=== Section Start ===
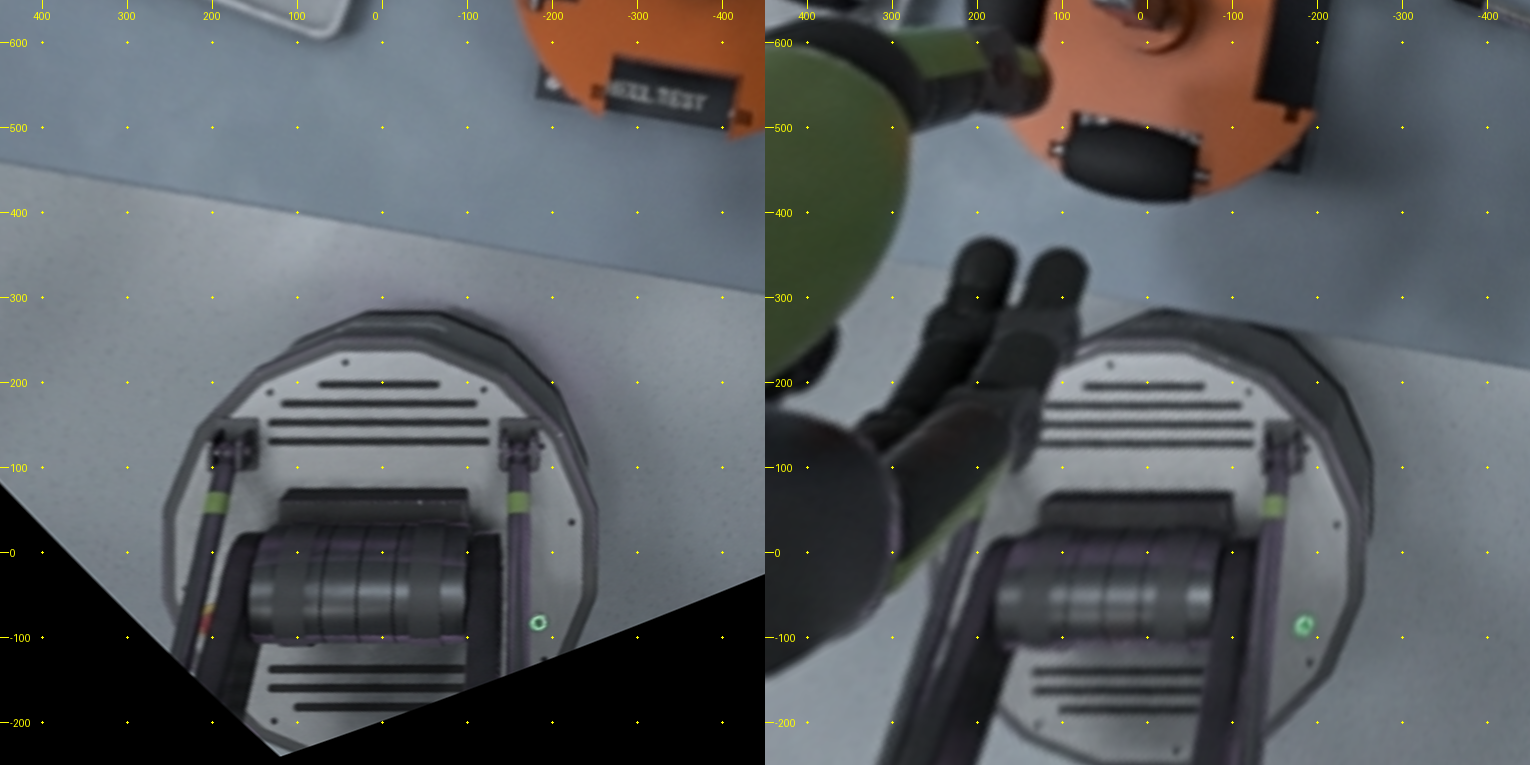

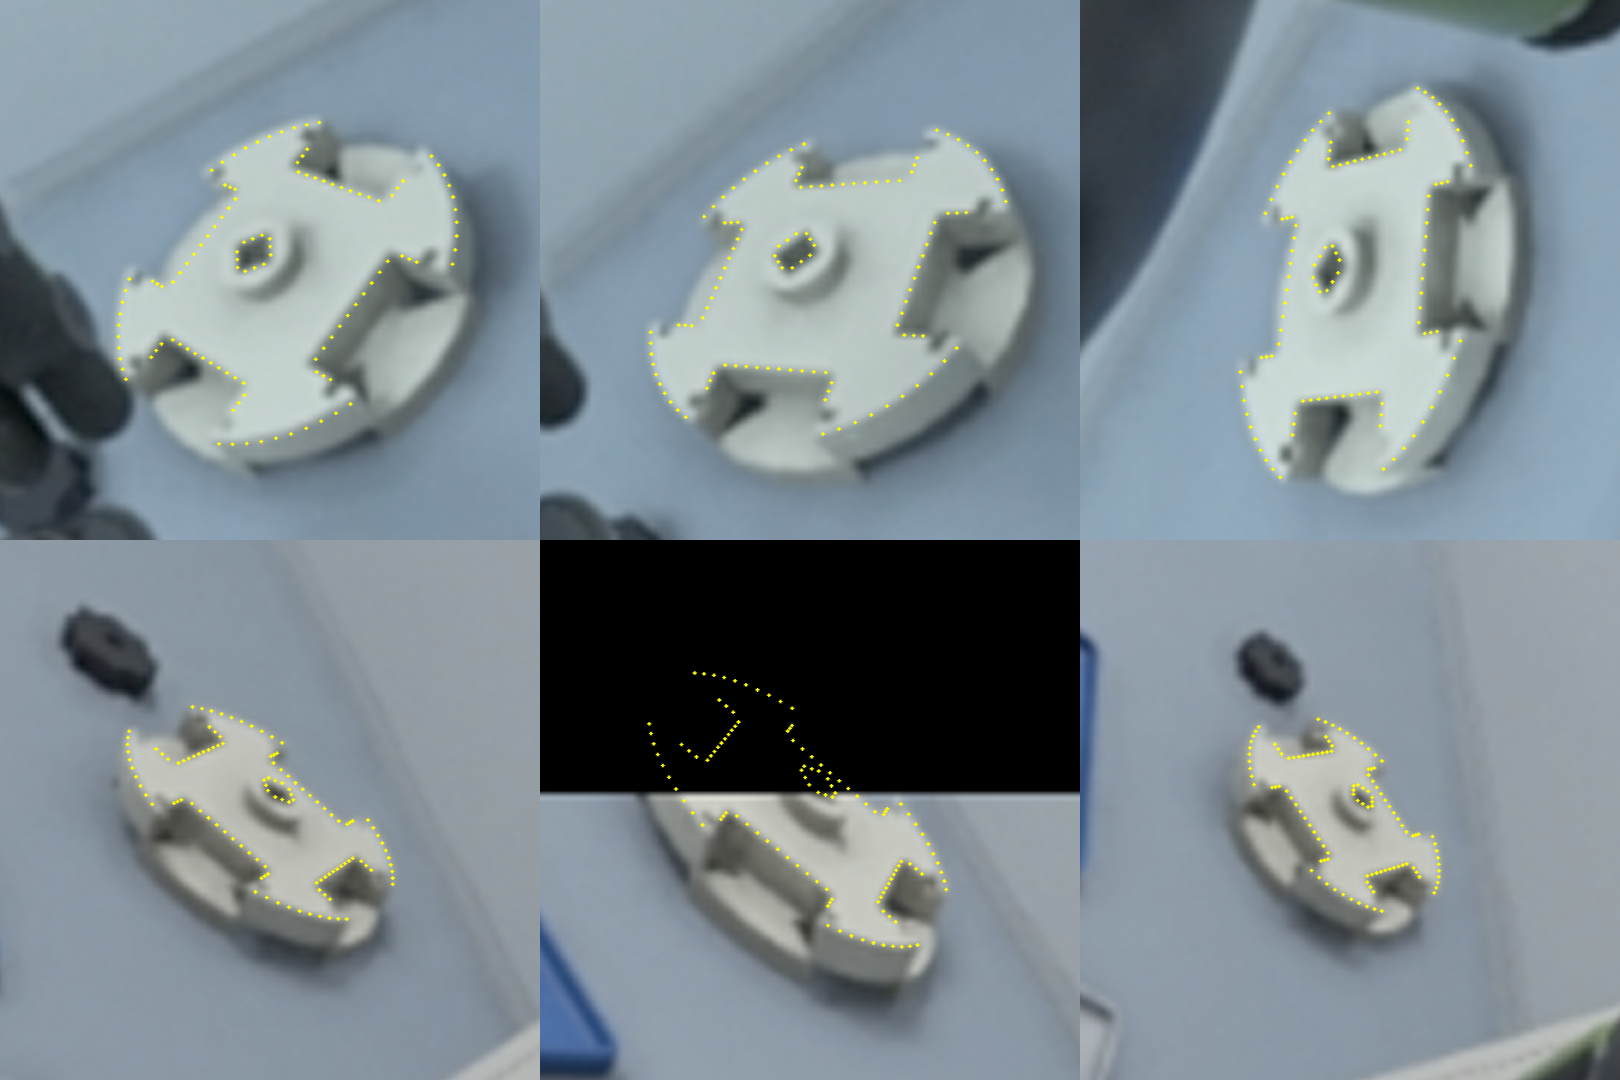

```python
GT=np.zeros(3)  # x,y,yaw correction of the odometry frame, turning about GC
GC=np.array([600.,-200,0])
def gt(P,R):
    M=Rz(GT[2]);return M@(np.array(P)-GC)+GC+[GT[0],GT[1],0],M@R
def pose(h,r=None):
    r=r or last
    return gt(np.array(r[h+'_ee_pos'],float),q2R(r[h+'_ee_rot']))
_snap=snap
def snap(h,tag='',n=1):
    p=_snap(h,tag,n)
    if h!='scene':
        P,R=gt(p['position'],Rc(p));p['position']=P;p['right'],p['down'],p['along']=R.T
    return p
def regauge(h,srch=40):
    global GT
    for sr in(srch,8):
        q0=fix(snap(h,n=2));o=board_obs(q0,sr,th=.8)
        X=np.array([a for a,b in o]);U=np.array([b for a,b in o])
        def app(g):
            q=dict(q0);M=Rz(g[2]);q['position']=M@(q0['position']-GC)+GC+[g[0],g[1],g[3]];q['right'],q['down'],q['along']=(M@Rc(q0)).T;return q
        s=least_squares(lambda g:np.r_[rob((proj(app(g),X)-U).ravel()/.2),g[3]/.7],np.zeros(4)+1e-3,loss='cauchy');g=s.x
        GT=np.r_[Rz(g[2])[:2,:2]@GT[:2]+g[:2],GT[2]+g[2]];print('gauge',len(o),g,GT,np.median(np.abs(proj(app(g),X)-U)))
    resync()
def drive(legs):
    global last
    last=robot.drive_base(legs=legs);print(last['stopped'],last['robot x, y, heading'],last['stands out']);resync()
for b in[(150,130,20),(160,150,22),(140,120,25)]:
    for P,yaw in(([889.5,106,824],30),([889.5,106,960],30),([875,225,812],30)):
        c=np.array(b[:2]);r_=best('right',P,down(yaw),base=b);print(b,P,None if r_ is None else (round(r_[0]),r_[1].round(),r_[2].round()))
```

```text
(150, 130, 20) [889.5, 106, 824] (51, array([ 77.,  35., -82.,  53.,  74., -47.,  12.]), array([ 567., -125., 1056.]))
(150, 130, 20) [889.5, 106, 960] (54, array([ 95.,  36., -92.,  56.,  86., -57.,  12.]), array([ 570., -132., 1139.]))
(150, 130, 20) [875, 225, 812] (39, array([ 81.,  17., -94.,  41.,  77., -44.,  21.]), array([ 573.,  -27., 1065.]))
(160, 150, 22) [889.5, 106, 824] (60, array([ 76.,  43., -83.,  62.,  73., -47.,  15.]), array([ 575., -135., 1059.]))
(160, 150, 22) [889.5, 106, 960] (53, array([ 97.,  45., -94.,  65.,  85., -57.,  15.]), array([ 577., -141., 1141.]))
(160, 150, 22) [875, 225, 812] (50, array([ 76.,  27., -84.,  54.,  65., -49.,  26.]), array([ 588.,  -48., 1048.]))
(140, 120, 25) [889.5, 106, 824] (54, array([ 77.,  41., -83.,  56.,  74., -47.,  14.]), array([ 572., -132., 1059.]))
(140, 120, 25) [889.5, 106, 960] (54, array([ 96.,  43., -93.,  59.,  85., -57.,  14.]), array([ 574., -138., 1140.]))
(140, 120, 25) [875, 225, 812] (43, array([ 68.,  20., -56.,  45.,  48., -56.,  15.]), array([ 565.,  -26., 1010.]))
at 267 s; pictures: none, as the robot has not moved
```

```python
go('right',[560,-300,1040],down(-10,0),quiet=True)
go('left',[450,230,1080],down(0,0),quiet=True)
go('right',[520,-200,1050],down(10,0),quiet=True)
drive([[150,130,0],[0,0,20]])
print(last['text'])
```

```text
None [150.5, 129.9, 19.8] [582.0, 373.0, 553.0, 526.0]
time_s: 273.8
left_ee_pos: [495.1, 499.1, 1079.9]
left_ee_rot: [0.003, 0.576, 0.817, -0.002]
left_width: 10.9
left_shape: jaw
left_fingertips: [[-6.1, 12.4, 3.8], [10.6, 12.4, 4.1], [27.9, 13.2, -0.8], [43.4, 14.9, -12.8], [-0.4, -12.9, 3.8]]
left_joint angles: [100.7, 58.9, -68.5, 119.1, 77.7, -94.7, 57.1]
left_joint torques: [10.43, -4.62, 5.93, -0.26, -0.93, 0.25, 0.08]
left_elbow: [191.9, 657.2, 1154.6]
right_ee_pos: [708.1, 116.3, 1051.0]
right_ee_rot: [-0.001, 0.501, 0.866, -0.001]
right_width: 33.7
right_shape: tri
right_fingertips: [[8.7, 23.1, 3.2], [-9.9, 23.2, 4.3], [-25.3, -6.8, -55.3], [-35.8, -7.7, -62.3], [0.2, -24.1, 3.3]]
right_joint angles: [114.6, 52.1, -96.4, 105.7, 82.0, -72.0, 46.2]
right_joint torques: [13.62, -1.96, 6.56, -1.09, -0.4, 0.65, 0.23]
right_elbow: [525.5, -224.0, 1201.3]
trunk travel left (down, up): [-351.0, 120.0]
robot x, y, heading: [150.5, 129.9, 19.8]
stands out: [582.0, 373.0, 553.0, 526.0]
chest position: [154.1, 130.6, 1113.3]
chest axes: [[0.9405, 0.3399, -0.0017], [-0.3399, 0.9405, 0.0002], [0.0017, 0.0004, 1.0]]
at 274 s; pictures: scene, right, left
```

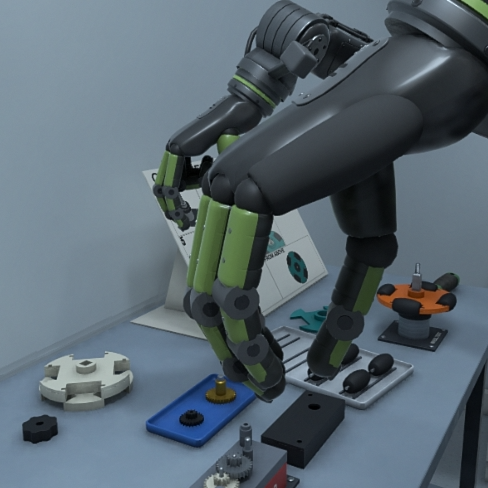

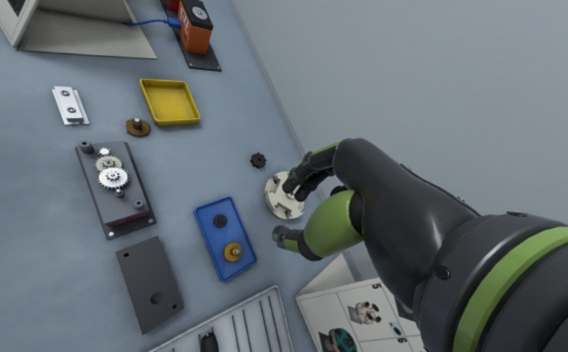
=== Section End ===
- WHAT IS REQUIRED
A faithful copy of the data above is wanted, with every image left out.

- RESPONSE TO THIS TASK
```python
GT=np.zeros(3)  # x,y,yaw correction of the odometry frame, turning about GC
GC=np.array([600.,-200,0])
def gt(P,R):
    M=Rz(GT[2]);return M@(np.array(P)-GC)+GC+[GT[0],GT[1],0],M@R
def pose(h,r=None):
    r=r or last
    return gt(np.array(r[h+'_ee_pos'],float),q2R(r[h+'_ee_rot']))
_snap=snap
def snap(h,tag='',n=1):
    p=_snap(h,tag,n)
    if h!='scene':
        P,R=gt(p['position'],Rc(p));p['position']=P;p['right'],p['down'],p['along']=R.T
    return p
def regauge(h,srch=40):
    global GT
    for sr in(srch,8):
        q0=fix(snap(h,n=2));o=board_obs(q0,sr,th=.8)
        X=np.array([a for a,b in o]);U=np.array([b for a,b in o])
        def app(g):
            q=dict(q0);M=Rz(g[2]);q['position']=M@(q0['position']-GC)+GC+[g[0],g[1],g[3]];q['right'],q['down'],q['along']=(M@Rc(q0)).T;return q
        s=least_squares(lambda g:np.r_[rob((proj(app(g),X)-U).ravel()/.2),g[3]/.7],np.zeros(4)+1e-3,loss='cauchy');g=s.x
        GT=np.r_[Rz(g[2])[:2,:2]@GT[:2]+g[:2],GT[2]+g[2]];print('gauge',len(o),g,GT,np.median(np.abs(proj(app(g),X)-U)))
    resync()
def drive(legs):
    global last
    last=robot.drive_base(legs=legs);print(last['stopped'],last['robot x, y, heading'],last['stands out']);resync()
for b in[(150,130,20),(160,150,22),(140,120,25)]:
    for P,yaw in(([889.5,106,824],30),([889.5,106,960],30),([875,225,812],30)):
        c=np.array(b[:2]);r_=best('right',P,down(yaw),base=b);print(b,P,None if r_ is None else (round(r_[0]),r_[1].round(),r_[2].round()))
```

```text
(150, 130, 20) [889.5, 106, 824] (51, array([ 77.,  35., -82.,  53.,  74., -47.,  12.]), array([ 567., -125., 1056.]))
(150, 130, 20) [889.5, 106, 960] (54, array([ 95.,  36., -92.,  56.,  86., -57.,  12.]), array([ 570., -132., 1139.]))
(150, 130, 20) [875, 225, 812] (39, array([ 81.,  17., -94.,  41.,  77., -44.,  21.]), array([ 573.,  -27., 1065.]))
(160, 150, 22) [889.5, 106, 824] (60, array([ 76.,  43., -83.,  62.,  73., -47.,  15.]), array([ 575., -135., 1059.]))
(160, 150, 22) [889.5, 106, 960] (53, array([ 97.,  45., -94.,  65.,  85., -57.,  15.]), array([ 577., -141., 1141.]))
(160, 150, 22) [875, 225, 812] (50, array([ 76.,  27., -84.,  54.,  65., -49.,  26.]), array([ 588.,  -48., 1048.]))
(140, 120, 25) [889.5, 106, 824] (54, array([ 77.,  41., -83.,  56.,  74., -47.,  14.]), array([ 572., -132., 1059.]))
(140, 120, 25) [889.5, 106, 960] (54, array([ 96.,  43., -93.,  59.,  85., -57.,  14.]), array([ 574., -138., 1140.]))
(140, 120, 25) [875, 225, 812] (43, array([ 68.,  20., -56.,  45.,  48., -56.,  15.]), array([ 565.,  -26., 1010.]))
at 267 s; pictures: none, as the robot has not moved
```

```python
go('right',[560,-300,1040],down(-10,0),quiet=True)
go('left',[450,230,1080],down(0,0),quiet=True)
go('right',[520,-200,1050],down(10,0),quiet=True)
drive([[150,130,0],[0,0,20]])
print(last['text'])
```

```text
None [150.5, 129.9, 19.8] [582.0, 373.0, 553.0, 526.0]
time_s: 273.8
left_ee_pos: [495.1, 499.1, 1079.9]
left_ee_rot: [0.003, 0.576, 0.817, -0.002]
left_width: 10.9
left_shape: jaw
left_fingertips: [[-6.1, 12.4, 3.8], [10.6, 12.4, 4.1], [27.9, 13.2, -0.8], [43.4, 14.9, -12.8], [-0.4, -12.9, 3.8]]
left_joint angles: [100.7, 58.9, -68.5, 119.1, 77.7, -94.7, 57.1]
left_joint torques: [10.43, -4.62, 5.93, -0.26, -0.93, 0.25, 0.08]
left_elbow: [191.9, 657.2, 1154.6]
right_ee_pos: [708.1, 116.3, 1051.0]
right_ee_rot: [-0.001, 0.501, 0.866, -0.001]
right_width: 33.7
right_shape: tri
right_fingertips: [[8.7, 23.1, 3.2], [-9.9, 23.2, 4.3], [-25.3, -6.8, -55.3], [-35.8, -7.7, -62.3], [0.2, -24.1, 3.3]]
right_joint angles: [114.6, 52.1, -96.4, 105.7, 82.0, -72.0, 46.2]
right_joint torques: [13.62, -1.96, 6.56, -1.09, -0.4, 0.65, 0.23]
right_elbow: [525.5, -224.0, 1201.3]
trunk travel left (down, up): [-351.0, 120.0]
robot x, y, heading: [150.5, 129.9, 19.8]
stands out: [582.0, 373.0, 553.0, 526.0]
chest position: [154.1, 130.6, 1113.3]
chest axes: [[0.9405, 0.3399, -0.0017], [-0.3399, 0.9405, 0.0002], [0.0017, 0.0004, 1.0]]
at 274 s; pictures: scene, right, left
```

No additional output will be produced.